Multistationarity in semi-open Phosphorylation-Dephosphorylation Cycles

TL;DR

This paper investigates how partial openness in phosphorylation-dephosphorylation cycles affects their ability to exhibit multiple stable states, revealing that opening substrates preserves multistationarity while opening enzymes destroys it.

Contribution

It provides structural results showing how opening specific species influences multistationarity in semi-open biochemical networks under mass action kinetics.

Findings

Opening substrate species preserves multistationarity.

Opening enzyme species destroys multistationarity.

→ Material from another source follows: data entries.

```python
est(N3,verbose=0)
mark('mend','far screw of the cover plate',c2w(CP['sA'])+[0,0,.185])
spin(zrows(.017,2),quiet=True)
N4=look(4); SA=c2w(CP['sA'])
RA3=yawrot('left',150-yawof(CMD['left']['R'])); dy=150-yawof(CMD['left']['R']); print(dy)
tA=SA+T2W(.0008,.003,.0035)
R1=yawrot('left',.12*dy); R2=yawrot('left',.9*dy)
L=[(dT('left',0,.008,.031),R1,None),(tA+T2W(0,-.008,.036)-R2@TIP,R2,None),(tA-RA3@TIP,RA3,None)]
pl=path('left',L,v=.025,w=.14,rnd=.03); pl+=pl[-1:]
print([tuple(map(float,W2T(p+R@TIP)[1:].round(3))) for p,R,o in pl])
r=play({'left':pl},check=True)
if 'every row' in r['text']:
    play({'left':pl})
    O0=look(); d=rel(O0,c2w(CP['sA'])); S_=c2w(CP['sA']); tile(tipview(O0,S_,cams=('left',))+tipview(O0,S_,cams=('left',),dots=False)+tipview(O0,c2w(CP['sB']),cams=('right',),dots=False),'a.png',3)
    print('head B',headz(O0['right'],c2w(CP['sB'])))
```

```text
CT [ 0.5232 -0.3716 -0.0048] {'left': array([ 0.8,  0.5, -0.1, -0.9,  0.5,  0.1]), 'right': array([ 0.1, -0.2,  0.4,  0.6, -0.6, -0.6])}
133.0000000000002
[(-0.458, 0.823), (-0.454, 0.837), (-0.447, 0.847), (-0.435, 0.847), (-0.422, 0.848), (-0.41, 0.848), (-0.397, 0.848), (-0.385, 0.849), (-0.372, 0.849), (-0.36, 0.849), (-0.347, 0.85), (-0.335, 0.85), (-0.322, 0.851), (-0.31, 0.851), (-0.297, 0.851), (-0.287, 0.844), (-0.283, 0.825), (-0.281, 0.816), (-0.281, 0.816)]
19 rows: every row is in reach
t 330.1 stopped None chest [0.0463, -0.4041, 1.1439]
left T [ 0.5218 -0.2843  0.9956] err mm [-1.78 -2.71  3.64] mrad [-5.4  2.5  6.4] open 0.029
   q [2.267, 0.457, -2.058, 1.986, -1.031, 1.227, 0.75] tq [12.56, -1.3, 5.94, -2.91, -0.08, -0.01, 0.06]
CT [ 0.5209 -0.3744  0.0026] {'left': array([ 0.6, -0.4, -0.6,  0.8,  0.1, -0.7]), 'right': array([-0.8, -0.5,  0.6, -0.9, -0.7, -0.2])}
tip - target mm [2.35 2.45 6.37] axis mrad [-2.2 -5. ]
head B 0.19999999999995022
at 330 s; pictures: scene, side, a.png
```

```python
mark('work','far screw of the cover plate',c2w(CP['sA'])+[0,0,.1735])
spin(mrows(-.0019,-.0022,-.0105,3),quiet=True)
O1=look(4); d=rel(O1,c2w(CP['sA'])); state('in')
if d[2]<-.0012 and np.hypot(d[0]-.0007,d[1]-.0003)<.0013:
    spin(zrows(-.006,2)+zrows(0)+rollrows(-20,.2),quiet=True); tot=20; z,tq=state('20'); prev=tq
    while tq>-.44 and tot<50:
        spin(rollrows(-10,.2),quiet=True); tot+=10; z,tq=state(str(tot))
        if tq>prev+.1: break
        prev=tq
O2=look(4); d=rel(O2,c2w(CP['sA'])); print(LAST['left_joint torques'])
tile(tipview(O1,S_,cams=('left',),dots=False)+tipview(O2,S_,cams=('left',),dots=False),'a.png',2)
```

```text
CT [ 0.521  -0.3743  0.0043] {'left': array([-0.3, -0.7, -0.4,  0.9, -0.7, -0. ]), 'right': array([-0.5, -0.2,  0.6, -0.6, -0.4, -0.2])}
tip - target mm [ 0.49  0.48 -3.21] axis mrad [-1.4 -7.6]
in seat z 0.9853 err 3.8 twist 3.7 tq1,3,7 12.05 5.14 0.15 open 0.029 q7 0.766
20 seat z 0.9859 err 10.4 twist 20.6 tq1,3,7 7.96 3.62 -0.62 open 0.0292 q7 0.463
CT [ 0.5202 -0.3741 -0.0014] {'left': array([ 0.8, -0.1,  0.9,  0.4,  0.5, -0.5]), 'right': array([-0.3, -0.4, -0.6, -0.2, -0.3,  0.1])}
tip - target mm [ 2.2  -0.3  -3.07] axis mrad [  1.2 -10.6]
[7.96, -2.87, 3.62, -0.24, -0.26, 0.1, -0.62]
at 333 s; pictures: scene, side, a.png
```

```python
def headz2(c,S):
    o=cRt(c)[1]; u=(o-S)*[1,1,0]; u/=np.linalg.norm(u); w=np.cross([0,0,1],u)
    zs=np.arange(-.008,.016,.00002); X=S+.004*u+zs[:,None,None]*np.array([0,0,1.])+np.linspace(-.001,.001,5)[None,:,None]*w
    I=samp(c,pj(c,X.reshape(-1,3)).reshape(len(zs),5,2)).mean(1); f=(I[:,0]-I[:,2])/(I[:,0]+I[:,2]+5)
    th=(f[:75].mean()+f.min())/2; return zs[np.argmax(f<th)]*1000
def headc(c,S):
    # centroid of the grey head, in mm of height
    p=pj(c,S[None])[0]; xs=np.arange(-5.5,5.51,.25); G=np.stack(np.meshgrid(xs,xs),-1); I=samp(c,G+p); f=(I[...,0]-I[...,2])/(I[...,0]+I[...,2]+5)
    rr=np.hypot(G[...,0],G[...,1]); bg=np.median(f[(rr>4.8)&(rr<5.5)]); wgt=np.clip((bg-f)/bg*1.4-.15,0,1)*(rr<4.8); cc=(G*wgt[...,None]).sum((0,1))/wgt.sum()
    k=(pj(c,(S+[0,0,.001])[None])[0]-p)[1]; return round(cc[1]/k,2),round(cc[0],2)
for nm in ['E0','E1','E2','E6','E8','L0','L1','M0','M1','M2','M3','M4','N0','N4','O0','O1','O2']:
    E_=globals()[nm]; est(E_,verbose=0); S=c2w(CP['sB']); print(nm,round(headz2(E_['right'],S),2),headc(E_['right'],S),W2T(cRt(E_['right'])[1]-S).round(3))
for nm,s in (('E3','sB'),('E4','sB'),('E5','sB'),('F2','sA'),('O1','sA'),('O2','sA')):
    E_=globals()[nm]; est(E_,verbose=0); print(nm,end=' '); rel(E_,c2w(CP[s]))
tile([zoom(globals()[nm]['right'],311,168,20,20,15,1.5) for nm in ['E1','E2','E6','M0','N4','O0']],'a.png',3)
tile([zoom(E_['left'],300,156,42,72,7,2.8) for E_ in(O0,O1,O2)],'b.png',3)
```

Method combines ACR detection with projection techniques.

Abstract

Multistationarity, underlies biochemical switching and cellular decision-making. We study how multistationarity in the sequential n-site phosphorylation-dephosphorylation cycle is affected when only some species are open, meaning allowed to exchange with the environment (so-called semi-open networks). Working under mass action kinetics, we obtain two complementary structural results for every $n\geq 2$. First, opening any nonempty subset of the substrate species preserves the network's capacity for nondegenerate multistationarity. Second, opening the enzyme species (both kinase and phosphatase), possibly together with any subset of substrates, always destroys multistationarity. The latter result is proved by a general reduction framework combining the detection of absolute concentration robustness (ACR) with projection onto the remaining species; when the projection is monostationary, the full semi-open system is monostationary. We also illustrate the general method on multi-layer cascade variants and discuss biological implications: opening enzymes acts as a robust switch that converts a potentially multistationary phosphorylation module into a monostationary one, while substrate exchange preserves switching capacity and thus the ability to couple cycles to downstream processes.